Crowley was awarded an honorary Combat Infantryman Badge and was promoted to the rank of Sergeant for his actions in the Philippines against the Japanese and later as a prisoner of war.

Dan Crowley enlisted in the US Army Air Corps, the modern-day Air Force, in October of 1940 at the age of 18.

At the time, France had fallen to the Nazi onslaught and Great Britain was hard put to defend herself from the German air campaign. Only a few pieces of European land weren’t suffering under the Axis boot.

In the Pacific, Imperial Japan was preparing for war against the US and the rest of the western powers. Pearl Harbor, however, was still a year and some months away.

Dan Crowley, a Battle of Bataan survivor, is escorted by Corpsman 1st Class Jose Nievesrios while walking through side boys during the 77th anniversary of the Battle of Bataan and Bataan Death March ceremony held aboard the amphibious assault ship USS Bataan (LHD 5). Bataan is home ported at Naval Station Norfolk. (U.S. Navy photo by Mass Communication Specialist Seaman Levi Decker)

After initial training, Crowley arrived at the Nichols Field Air Base, in Manila, Philippines, in March 1941.

On December 7, 1941, the Japanese Empire struck at Pearl Harbor and immediately afterwards launched a blitzkrieg campaign across the Pacific. The airfield where Crowley was stationed came under heavy air attack, which destroyed several aircraft, all the aircraft hangers, and damaged the base’s infrastructure.  Soon thereafter, the Japanese invaded the Philippines.

A few weeks later, Crowley’s unit was shipped to the Bataan Peninsula to defend against the Japanese invasion as part of the Army’s Provisional Air Corps Infantry Regiment.

The Battle of Bataan lasted for three months (January-April) and ended with the surrendering of the joint US-Filipino forces to the numerically superior Japanese. General Douglas MacArthur, the senior officer on the ground, escaped in the last days of the battle to Australia, where he uttered his famous promise to return.

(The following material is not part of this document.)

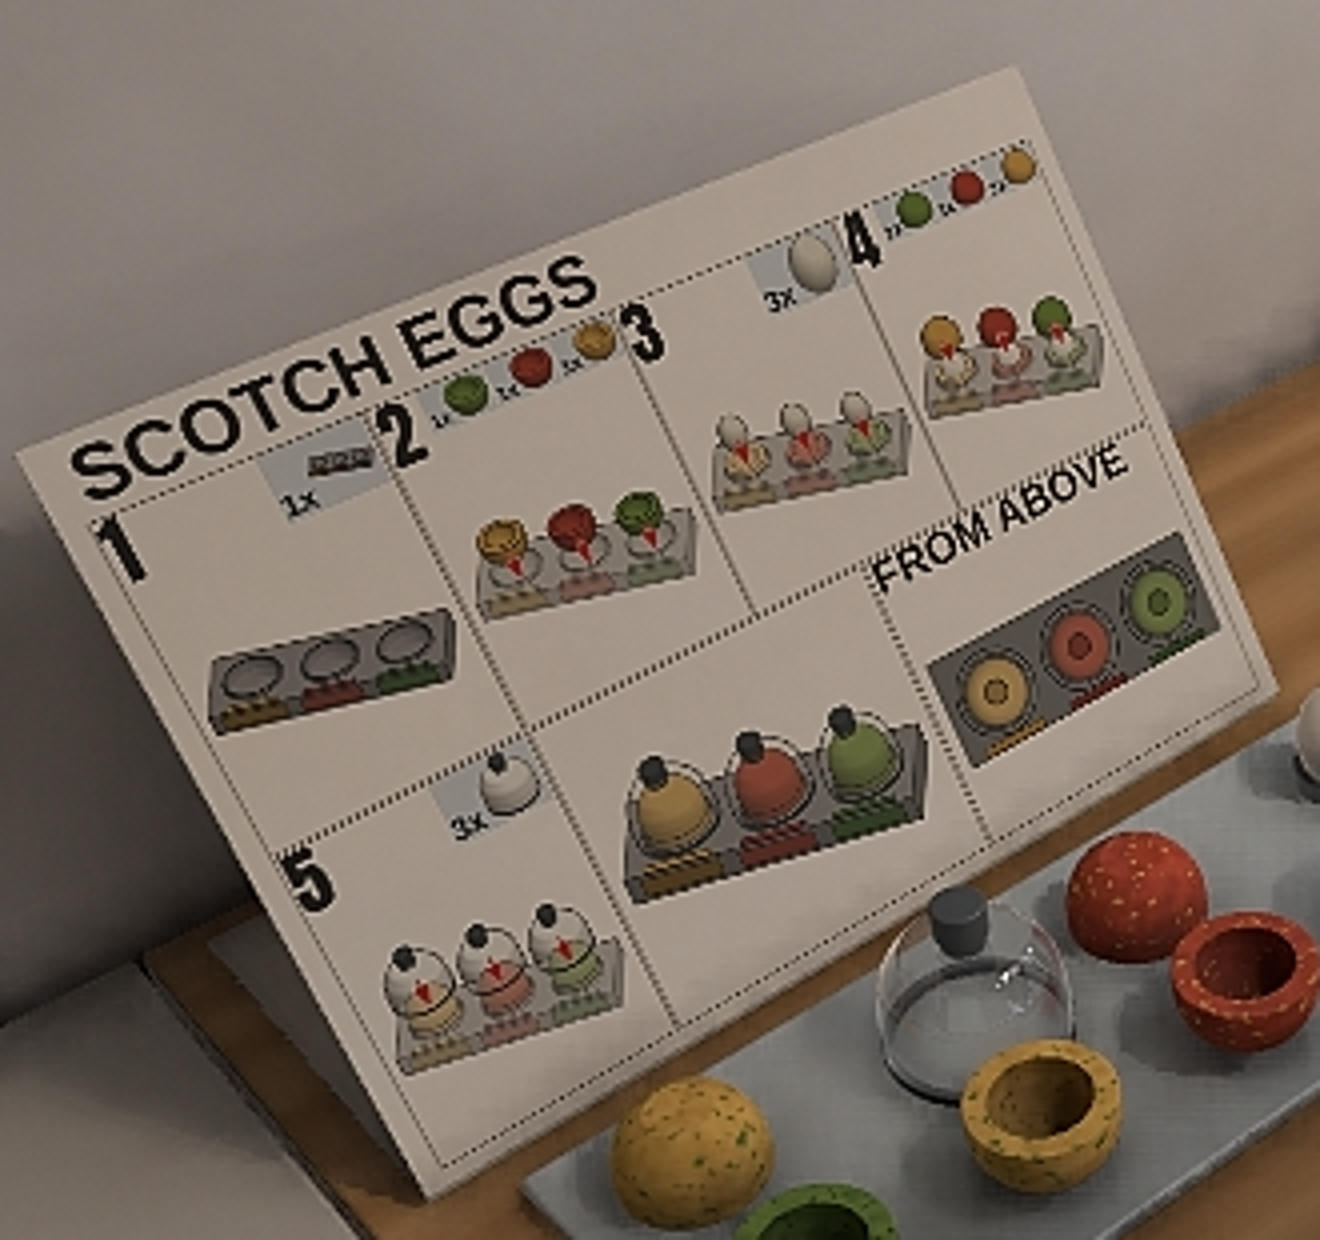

Crowley wasn’t so lucky. He and few of his comrades escaped to Corregidor, a small island five miles south of Bataan as part of the 4th Marines Regimental Reserve. There, they fought the Japanese against overwhelming odds for an additional month before finally surrendering.

Despite having seen so much action in the past months, Crowley’s greatest challenges lied ahead as a prisoner of war.

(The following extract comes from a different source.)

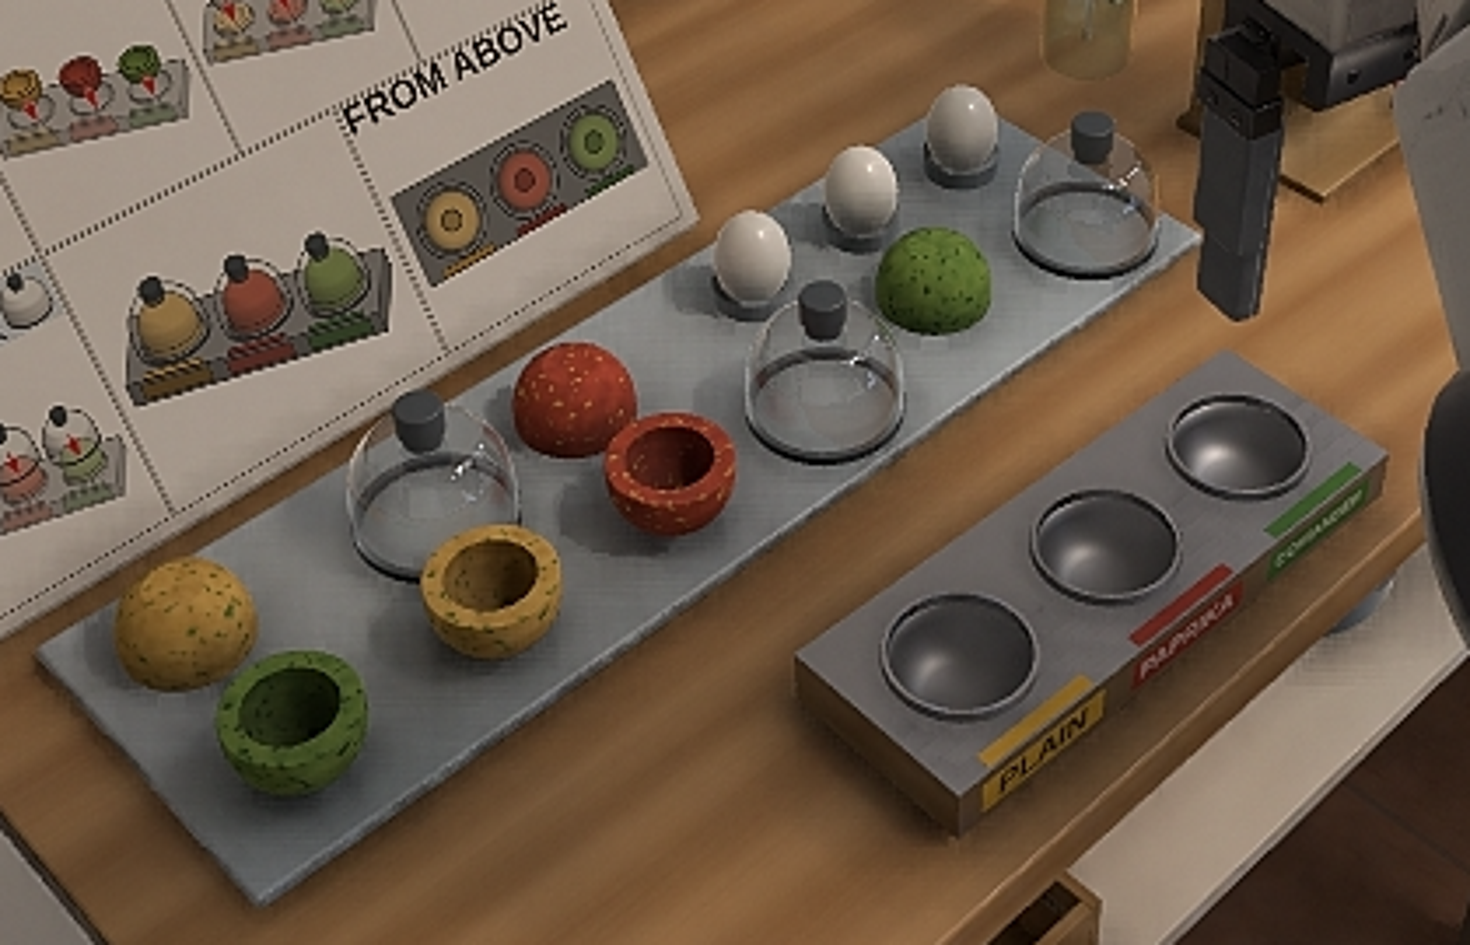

He took part in the infamous Bataan Death March, where the Japanese force-marched tens of thousands of US and Filipino prisoners of war for approximately 70 miles under horrific conditions, resulting in the deaths of thousands.

Crowley survived the ordeal and was held at Camp Cabanatuan, which became the place of a hostage rescue mission by a Ranger force later in the war. As the tide of the war turned against Japan, Crowley was shipped to Japan for slave labor in March 1944.

He was finally liberated in September of 1945.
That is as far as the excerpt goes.